In 1898 the Shenango No.2 was sold to the Detroit, Grand Rapids & Western Railroad Company of Muskegon, Michigan, and was renamed Muskegon. On October 20, 1898, the Muskegon collided with the dock & elevator of American Malting Company at Milwaukee, Wisconsin. Sometime in 1900 the Muskegon ran into ice and broke her rudder in a gale in an unknown location. In 1901 she was sold to the Pere Marquette Rail Road Company and was renamed Pere Marquette 16. On December 21, 1901, she sank at Ludington, Michigan, and was raised. In 1918 the Pere Marquette 16 was sold to the Hammermill Paper Company of Erie, Pennsylvania, where she was cut down to a bulk freighter for use in the pulpwood trade, and was renamed Harriet B. In 1921 the Harriet B. was reduced to a barge.

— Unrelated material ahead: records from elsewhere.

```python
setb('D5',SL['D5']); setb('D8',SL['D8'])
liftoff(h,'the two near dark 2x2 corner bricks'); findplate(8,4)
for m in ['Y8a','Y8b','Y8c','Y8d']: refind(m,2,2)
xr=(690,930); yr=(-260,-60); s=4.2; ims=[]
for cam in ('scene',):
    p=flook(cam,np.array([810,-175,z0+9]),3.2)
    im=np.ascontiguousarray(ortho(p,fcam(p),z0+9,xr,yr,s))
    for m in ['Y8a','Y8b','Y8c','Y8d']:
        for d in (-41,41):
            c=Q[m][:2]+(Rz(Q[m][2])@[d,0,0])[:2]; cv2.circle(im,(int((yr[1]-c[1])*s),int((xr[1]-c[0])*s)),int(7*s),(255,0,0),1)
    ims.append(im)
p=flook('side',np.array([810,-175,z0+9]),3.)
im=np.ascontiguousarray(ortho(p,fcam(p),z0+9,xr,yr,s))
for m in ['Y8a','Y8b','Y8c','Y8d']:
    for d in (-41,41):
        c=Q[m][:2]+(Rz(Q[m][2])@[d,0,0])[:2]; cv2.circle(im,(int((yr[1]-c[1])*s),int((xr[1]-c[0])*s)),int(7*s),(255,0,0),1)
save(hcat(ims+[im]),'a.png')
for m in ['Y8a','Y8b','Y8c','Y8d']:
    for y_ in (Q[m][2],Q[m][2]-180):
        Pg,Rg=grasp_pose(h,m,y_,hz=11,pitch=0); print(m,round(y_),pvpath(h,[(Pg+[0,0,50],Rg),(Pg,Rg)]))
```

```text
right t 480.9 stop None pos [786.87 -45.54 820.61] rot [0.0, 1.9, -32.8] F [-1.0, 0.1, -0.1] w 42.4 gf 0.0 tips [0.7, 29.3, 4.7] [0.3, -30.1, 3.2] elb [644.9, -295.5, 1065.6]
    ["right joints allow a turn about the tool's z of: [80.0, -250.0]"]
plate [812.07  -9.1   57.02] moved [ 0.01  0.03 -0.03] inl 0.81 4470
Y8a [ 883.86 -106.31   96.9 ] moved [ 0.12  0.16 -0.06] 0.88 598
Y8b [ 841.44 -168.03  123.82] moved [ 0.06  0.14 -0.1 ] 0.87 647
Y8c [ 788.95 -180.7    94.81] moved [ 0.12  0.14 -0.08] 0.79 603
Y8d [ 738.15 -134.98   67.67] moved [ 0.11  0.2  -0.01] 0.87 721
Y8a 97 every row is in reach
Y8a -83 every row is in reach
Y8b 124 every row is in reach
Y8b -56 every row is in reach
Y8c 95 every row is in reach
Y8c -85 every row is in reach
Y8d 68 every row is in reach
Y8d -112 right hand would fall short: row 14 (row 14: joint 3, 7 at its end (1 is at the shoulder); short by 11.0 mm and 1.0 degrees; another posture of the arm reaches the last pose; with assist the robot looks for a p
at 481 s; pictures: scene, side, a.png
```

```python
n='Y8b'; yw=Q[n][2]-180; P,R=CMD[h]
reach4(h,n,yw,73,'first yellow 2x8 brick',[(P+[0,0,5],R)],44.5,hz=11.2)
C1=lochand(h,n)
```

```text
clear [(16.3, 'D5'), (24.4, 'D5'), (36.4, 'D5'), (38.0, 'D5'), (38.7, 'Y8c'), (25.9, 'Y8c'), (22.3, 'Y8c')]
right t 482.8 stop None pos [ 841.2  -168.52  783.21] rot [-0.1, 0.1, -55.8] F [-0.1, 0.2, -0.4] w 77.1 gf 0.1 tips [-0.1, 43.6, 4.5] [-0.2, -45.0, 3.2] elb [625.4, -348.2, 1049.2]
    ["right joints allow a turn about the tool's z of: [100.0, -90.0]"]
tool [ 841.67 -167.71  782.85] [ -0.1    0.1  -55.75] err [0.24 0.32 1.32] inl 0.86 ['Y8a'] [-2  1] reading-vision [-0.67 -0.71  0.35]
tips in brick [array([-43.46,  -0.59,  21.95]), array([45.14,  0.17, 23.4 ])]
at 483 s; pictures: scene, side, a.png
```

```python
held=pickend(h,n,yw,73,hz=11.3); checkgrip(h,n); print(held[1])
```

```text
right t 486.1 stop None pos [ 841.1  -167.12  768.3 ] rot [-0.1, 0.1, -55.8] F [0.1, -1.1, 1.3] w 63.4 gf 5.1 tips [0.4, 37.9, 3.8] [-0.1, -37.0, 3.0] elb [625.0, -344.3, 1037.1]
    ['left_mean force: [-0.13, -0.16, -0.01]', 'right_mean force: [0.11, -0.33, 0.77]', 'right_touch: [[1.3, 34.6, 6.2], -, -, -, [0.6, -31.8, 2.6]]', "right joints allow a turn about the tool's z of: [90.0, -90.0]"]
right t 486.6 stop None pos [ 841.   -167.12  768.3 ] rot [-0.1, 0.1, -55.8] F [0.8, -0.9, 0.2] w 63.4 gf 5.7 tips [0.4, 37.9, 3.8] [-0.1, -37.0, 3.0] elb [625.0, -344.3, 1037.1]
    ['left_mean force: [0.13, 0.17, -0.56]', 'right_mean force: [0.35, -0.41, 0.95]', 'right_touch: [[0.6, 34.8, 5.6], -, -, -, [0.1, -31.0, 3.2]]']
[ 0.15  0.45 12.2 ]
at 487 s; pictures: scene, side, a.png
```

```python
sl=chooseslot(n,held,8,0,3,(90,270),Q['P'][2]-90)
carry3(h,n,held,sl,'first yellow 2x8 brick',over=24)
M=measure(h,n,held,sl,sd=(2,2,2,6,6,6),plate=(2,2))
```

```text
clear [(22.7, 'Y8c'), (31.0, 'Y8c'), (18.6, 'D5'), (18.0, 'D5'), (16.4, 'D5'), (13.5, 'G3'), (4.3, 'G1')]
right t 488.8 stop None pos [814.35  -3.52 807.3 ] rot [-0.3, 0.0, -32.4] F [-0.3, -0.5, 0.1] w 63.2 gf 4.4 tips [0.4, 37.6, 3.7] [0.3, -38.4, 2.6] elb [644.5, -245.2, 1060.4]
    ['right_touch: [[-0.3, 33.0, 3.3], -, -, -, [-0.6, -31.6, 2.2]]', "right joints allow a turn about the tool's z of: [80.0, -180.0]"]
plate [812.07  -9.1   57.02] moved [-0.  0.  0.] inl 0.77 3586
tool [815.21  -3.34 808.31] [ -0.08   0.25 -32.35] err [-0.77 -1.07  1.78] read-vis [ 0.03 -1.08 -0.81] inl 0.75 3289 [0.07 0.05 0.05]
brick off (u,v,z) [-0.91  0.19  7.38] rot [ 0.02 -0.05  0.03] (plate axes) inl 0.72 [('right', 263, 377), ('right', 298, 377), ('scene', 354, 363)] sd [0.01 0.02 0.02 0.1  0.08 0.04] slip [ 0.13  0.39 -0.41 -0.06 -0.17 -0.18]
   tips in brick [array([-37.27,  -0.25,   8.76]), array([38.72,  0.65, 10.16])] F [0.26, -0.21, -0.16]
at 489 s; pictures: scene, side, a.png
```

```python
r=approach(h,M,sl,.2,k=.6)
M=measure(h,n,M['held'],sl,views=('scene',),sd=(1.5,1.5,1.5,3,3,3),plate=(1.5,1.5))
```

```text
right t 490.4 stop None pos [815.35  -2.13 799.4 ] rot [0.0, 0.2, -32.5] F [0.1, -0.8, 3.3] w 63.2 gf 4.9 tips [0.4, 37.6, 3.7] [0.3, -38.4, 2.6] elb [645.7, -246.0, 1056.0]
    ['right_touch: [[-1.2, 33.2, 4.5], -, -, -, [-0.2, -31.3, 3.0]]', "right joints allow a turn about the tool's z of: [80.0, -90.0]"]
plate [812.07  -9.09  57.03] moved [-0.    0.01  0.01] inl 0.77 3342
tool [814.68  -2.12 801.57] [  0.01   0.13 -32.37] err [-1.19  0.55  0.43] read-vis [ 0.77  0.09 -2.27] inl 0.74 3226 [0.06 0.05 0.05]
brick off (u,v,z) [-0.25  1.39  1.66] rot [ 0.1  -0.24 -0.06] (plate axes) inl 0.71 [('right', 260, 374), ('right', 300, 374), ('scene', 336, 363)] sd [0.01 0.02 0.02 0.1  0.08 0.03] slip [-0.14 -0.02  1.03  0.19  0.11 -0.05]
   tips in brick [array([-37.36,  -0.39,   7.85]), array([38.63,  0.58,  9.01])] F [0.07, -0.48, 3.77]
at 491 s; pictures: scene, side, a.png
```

==Final voyage and sinking==
On May 3, 1922, the freighter C.W. Jacob was towing the Harriet B., and another barge Crete; all three vessels were loaded with pulpwood. The vessels arrived near Two Harbors, Minnesota at around 1:00 a.m.; but because of heavy fog, the Jacobs captain decided to wait for the fog to clear before proceeding into the harbour. The three vessels anchored about a mile off shore, and three miles southwest of the breakwater light. Meanwhile, the steel-hulled freighter Quincy A. Shaw was moving quickly up the lake. At 4:50 a.m., the Shaws bow appeared out of the fog and crashed into the port side of the Harriet B., almost cutting her in two. After the collision, the crew of the Harriet B. boarded the Shaw. The Harriet B. sank twenty minutes later. After she sank, her wheelhouse washed ashore nearby.

==Discovery==
The remains of the Harriet B. were accidentally discovered in 2005 by the University of Minnesota Duluth research boat Blue Heron while they were conducting a geological survey of the lake bottom. The crew of the Blue Heron contacted Jerry Eliason and Randy Bebe, who used drop cameras and side-scan sonar to confirm the identity of the wreck.

==The Harriet B. today==
The Harriet B. rests upright, and almost totally intact in 656 ft of water approximately four miles off Two Harbors, Minnesota. Because of the extreme depth of the wreck, diving is not advised. Jerry Eliason said that "even a brief visit to the wreck would require at least eight hours of decompression stops on the way back to the surface to complete the dive safely". The wreck is believed to be the most intact shipwreck in Minnesota waters.